Éloignés donc de quelques pas, l’Adjudant sourit au Pirate qui en retour du même lui posta son sourire et les deux sourires se rencontrèrent en baissant les yeux sur la roteuse entre les mains de Farfali qui brandit le boire ainsi que du brandy que boit l’anglais pasteur à l’heure du froid souper. Le flambeau d’une conciliation déjà entamée alors qu’il ne l’était incita, porta les émois jusqu’à l’incandescence et l’on sortit le couteau de Laguiole où il y a un taureau dont on touche la queue pour porter le bonheur ; il y avait deux couteaux, l’un faisait face à l’autre qui entamera le plomb de la bouteille pour la faire sauter ainsi qu’omelette aux œufs ?
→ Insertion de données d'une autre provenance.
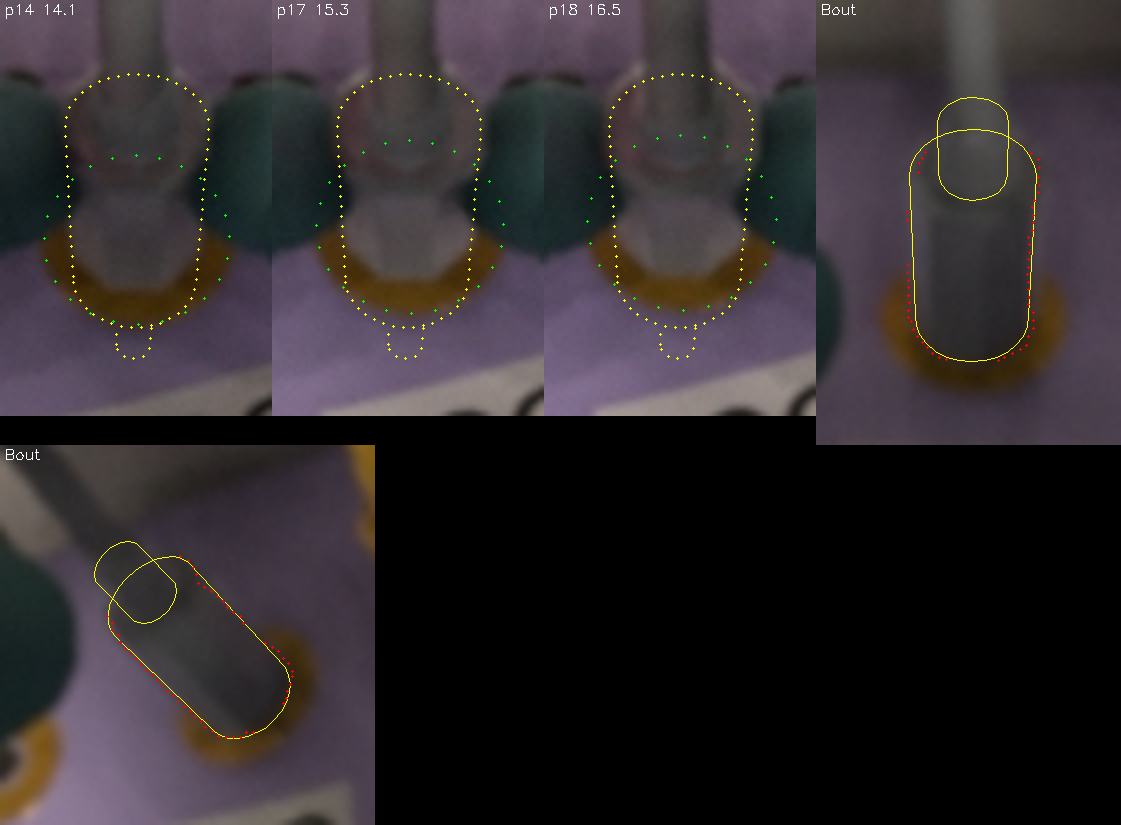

Si la question est posée, c’est que l’attente dura quelque peu et que durant cette attente qui attendait son remplissement, arriva l’Arverne qui s’écria :

– Bon dieu ! comme bête car il se trouva ainsi entre les belligérants, ou ce qu’il prenait pour tel, et tel le sanglier assailli de deux coutelas qui attendaient sa mort, il rua sur l’un et fonça sur l’autre ; mais « hop » la bouteille fut sauvée tandis que l’Adjudant s’en adjugeait la prise qu’il avait bel et bien prise à la volée alors qu’il ne l’avait pas volée, bien méritée donc. L’Arverne aplatissant les chairs du Pirate se releva bientôt et dit « qu’est-ce que ça ? » il en oubliait le français ; le Pirate rétorqua comme on taque « quoi ça ? » il parlait l’arvernien et l’on rigola « que c’est bon ça ! Mais range ton coutelas ». L’Adjudant ayant observé ce spectacle concomitant d’une certaine importance qui ne nuit nullement à la philosophie, agita la main droite qui tenait la bouteille et d’une main dextre mais experte en rangement de couteau rangea ce dernier à lui dans une poche annexe ainsi qu’on en munit le derrière du froc ainsi qu’on nomme la chose à l’armée qui le nie en légion en l’appelant portefion, ce qui fait que dans notre proposition et en tirant les cheveux on obtient : ainsi qu’on en munit le fion en l’armée ; d’où il s’ensuit munifion et quoi de plus précieux pour une armée que d’avoir des munitions pour tenir le siège ?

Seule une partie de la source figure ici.